“但俞大猷的原话是——‘传久而讹,真诀皆失。’什么意思?传太久了,走样了。古人实战的真东西,丢了。”
教室里安静了一瞬。有人倒吸了一口凉气,有人手里的笔停住了。
李景林的手顿了一下。钢笔尖在纸面上悬着,墨水洇出一个小小的圆点,他没有动。
“小山住持服气。不是嘴上的服气,是心服。他主动请俞大猷指正、传真诀。俞大猷说:真棍法不是看一遍就会的,要在军中实战苦学几年。小山从寺里挑出两名最优秀、年轻力壮的武僧,随俞大猷南下从军三年。三年后,两个人回来,把在战场上打出来的棍法带回少林。这就是后世‘少林俞家棍’的由来。”
楚中天举起了手。他坐在最后一排,靠墙,手举得不高,但教室里的人都看见了。芬恩冲他点了点头。
“大哥,小山宗书……这听着像是个日本人的名字?”
芬恩愣了一下,随即哈哈大笑起来。那笑声在阶梯教室里回荡,震得窗户玻璃嗡嗡响。
“这个问题当年我也问过我爹!然后被追着揍了两条街!因为我爹也不知道答案!”
底下有人笑出了声。
“不过后来他去河南的时候,专门去少林寺问了。小山宗书——明顺德府南和县人,俗名李洪,字大章,号小山,法号宗书。就好像王阳明,号阳明,名守仁。出家人不用俗家姓,所以用号加法号。而日本武士、僧人受中土影响很大,他们喜欢用号加本名当名字——比如武田信玄、上杉谦信、一休宗纯……”
他顿了顿,把烟叼在嘴里,吸了一口,缓缓吐出。
“不过,自古都是儿子像爹,哪有爹像儿子的道理?虽然那是个不孝逆子,老想着抢爹家产……”
他没有说下去。但满屋子人都知道他说的“逆子”是谁。
林敬业又举手了。他这次没有站起来,坐在位子上,声音还是那么急切,但比刚才稳了一点。
“芬恩先生……您刚才说的棍法,为什么叫‘剑法’?叫‘击剑’?”
芬恩笑着点点头。
“国术里有句话——月棍年刀一辈子枪。
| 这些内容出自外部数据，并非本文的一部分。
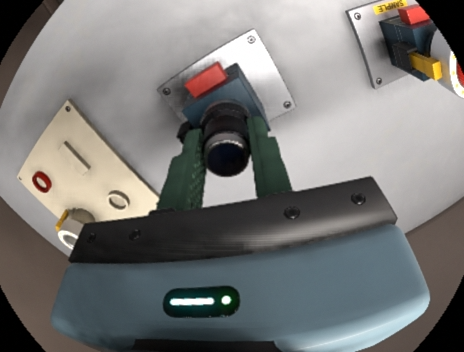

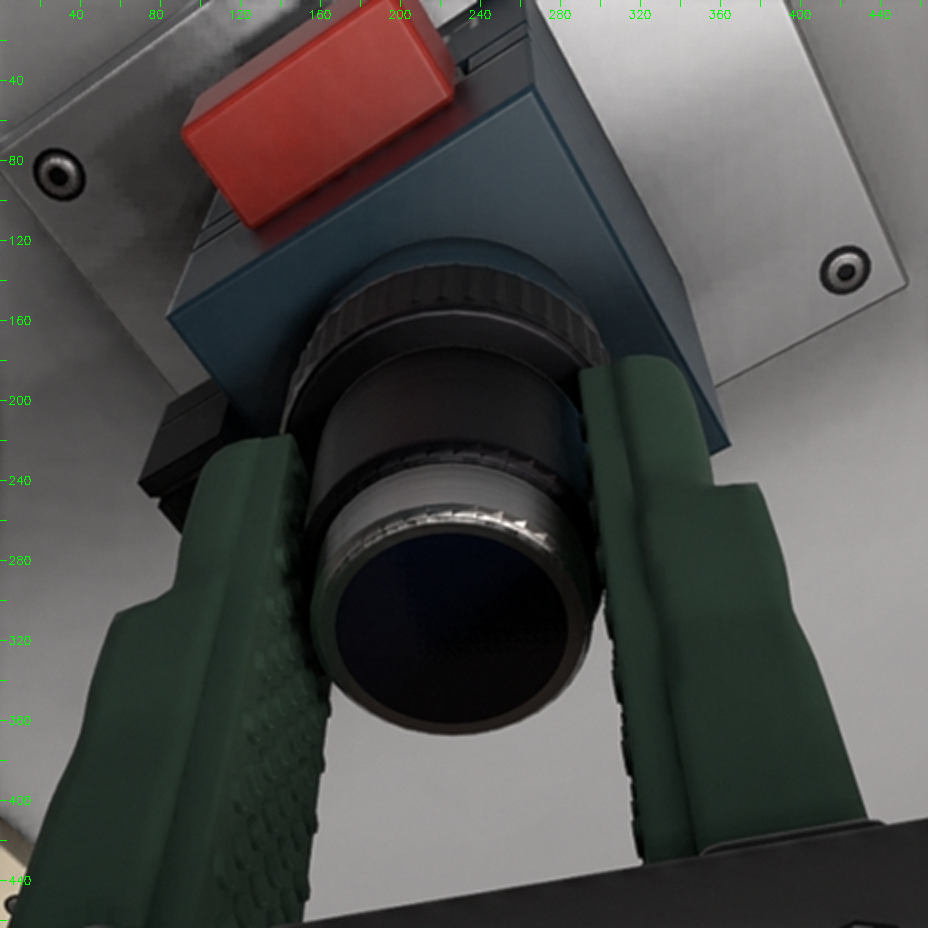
棍子门槛低,拿根扁担、门栓就能练,农夫、猎户、乡勇、市井混混都玩棍。在古代士大夫、将门、寺院高僧眼里,棍是下里巴人的兵器——俗气、接地气、不入上流台面。剑就不一样了——剑是文人标配、士族标配、武官正统。佩剑代表身份、教养、斯文、武道正统。”
他竖起一根手指,在空气中点了点。
“把棍法雅称为‘长剑’,是刻意拔高,给自己脸上贴金。”
林敬业恍然大悟地点点头,坐回去了。旁边的女同学把他的笔记本拿过去看了一眼,又推回来,上面写着“棍法→剑法=贴金”。林敬业咧嘴笑了笑,又在下面加了一行字:“文人真会装。”
李景林的笔没停。他的笔记本已经快写满了,字迹挤在一起,有些字叠在别的字上面,像战壕里挤在一起的士兵。但他不在乎——他怕的不是字写乱了,是漏了。
袁克文把扇子搁在膝盖上,两只手搭在扇面上。他不是来学武的,也不是来听江湖的。他是来听一个跟他一样从旧世界里走出来的人,怎么在另一个世界里立住脚跟的。来听听这个跟他父亲同朝为官的武状元之子,怎么把那些已经快要断掉的线,一根一根重新接上。
芬恩把烟叼在嘴里,忽然抬手拍了一下自己的额头。
“哎呀!说好的这堂课讲站桩的!”
底下有人笑了。笑声不大,但带着一种“我就知道会这样”的了然。
他放下手,咧了咧嘴,自己先笑了。
“站桩——在传统武学里是根基中的根基。所有技法、劲力、内功的源头与载体,都在站桩里。没有桩功,再华丽的招式都是空架子;桩功越深,功夫层次越高。”
他转过身,在黑板上写了几笔。粉笔在黑板上发出清脆的嗒嗒声,一笔一划,很有力道。
“古拳谚——百练不如一站。练拳不练功,到老一场空。这里的‘功’,核心就是桩功。少林和外家拳的马步桩,太极的无极桩、混元桩,形意的三体式……都是桩功。”
他转过身,目光扫过满屋子的人。